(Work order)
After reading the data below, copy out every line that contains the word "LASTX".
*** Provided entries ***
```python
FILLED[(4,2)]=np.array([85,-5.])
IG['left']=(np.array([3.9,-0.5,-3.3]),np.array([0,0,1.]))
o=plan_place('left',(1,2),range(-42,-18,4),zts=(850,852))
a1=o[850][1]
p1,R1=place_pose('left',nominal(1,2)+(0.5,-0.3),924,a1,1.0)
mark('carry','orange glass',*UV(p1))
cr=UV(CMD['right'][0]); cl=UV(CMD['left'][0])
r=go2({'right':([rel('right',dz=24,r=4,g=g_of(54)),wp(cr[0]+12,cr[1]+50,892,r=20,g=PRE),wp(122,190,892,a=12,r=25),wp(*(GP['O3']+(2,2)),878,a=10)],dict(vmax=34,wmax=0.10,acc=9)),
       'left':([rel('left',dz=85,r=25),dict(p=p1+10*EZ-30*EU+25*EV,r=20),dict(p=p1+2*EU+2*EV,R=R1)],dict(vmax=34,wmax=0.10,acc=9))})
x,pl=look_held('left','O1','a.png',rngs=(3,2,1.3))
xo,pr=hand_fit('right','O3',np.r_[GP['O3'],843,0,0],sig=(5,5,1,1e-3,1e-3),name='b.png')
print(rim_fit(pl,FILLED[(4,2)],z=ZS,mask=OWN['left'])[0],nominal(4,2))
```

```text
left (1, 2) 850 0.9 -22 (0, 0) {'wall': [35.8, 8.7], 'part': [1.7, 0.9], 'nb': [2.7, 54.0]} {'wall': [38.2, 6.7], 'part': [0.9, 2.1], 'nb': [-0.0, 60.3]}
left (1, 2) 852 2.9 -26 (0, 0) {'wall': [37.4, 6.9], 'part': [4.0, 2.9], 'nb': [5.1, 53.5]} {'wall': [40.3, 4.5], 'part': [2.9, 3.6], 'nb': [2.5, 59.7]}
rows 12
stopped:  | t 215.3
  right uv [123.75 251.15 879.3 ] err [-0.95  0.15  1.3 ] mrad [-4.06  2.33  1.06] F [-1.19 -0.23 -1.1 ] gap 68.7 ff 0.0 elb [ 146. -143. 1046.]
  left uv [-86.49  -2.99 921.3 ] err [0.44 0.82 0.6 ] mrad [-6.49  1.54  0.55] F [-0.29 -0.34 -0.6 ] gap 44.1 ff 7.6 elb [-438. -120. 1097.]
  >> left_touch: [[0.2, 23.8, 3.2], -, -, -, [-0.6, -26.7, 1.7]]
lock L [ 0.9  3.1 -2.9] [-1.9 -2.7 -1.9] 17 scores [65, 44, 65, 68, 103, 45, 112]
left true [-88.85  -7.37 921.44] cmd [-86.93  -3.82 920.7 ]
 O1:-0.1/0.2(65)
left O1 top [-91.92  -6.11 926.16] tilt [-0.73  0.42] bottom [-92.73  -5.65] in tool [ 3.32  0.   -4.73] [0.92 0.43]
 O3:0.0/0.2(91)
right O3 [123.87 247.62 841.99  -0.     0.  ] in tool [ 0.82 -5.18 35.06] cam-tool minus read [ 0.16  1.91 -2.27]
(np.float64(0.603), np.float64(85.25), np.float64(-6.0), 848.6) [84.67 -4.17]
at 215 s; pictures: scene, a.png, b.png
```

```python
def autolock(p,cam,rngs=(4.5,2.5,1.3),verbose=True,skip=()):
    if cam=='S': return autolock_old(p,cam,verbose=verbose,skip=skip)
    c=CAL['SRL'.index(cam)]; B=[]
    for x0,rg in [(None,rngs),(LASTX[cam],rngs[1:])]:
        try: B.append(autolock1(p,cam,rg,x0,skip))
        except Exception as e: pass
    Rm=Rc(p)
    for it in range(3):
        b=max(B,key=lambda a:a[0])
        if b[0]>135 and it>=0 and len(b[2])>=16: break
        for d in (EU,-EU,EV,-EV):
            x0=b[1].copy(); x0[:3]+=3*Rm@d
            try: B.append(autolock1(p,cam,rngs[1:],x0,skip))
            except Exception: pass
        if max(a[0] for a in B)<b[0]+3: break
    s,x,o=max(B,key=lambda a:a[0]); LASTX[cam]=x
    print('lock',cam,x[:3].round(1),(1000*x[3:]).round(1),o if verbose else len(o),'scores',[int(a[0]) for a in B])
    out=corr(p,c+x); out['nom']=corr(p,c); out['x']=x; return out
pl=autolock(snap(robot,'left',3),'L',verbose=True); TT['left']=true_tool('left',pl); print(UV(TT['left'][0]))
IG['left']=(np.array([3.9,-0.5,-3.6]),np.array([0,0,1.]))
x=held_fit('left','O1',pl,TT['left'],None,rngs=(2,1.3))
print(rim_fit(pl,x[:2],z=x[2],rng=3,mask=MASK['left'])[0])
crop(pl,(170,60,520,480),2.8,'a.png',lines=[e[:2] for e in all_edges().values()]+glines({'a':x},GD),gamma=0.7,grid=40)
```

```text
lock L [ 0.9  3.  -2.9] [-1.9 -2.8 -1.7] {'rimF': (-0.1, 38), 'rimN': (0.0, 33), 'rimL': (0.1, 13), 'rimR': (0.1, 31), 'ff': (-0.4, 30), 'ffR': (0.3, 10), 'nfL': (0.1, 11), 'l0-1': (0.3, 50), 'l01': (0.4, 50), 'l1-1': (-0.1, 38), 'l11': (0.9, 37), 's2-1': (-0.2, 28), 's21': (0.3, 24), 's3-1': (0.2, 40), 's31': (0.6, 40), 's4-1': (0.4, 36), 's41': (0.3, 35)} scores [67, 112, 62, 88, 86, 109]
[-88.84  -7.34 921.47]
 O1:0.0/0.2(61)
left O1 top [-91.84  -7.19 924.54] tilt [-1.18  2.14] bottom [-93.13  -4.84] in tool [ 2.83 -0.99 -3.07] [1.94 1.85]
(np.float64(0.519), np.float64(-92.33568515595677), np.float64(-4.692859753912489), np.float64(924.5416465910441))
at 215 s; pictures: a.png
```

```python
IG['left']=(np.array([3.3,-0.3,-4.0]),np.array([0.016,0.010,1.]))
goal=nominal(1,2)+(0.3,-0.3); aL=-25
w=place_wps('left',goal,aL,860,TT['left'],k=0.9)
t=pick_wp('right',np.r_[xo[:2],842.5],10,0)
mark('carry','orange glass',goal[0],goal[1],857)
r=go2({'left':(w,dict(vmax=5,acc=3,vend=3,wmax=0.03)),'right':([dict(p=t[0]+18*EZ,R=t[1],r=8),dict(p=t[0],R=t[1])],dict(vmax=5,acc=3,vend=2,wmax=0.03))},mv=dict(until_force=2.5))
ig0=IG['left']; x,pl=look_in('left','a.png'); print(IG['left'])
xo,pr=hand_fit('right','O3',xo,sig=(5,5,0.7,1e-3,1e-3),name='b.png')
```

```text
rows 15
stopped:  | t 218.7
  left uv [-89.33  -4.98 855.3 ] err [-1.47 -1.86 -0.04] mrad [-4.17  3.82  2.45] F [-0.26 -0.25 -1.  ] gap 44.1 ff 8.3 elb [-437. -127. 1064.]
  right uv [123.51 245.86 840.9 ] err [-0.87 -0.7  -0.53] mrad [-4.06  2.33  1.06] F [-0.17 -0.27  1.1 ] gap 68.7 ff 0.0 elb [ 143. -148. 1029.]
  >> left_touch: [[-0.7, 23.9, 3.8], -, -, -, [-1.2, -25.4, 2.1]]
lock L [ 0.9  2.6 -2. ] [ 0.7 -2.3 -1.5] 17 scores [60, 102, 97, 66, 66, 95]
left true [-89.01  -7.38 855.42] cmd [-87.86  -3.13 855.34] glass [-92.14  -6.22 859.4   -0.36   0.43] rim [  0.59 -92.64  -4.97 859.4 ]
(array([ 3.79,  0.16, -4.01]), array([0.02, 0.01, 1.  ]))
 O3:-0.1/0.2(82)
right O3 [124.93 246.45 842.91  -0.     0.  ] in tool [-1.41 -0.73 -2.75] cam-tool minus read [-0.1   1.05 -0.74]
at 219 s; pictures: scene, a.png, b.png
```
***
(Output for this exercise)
    for x0,rg in [(None,rngs),(LASTX[cam],rngs[1:])]:
    s,x,o=max(B,key=lambda a:a[0]); LASTX[cam]=x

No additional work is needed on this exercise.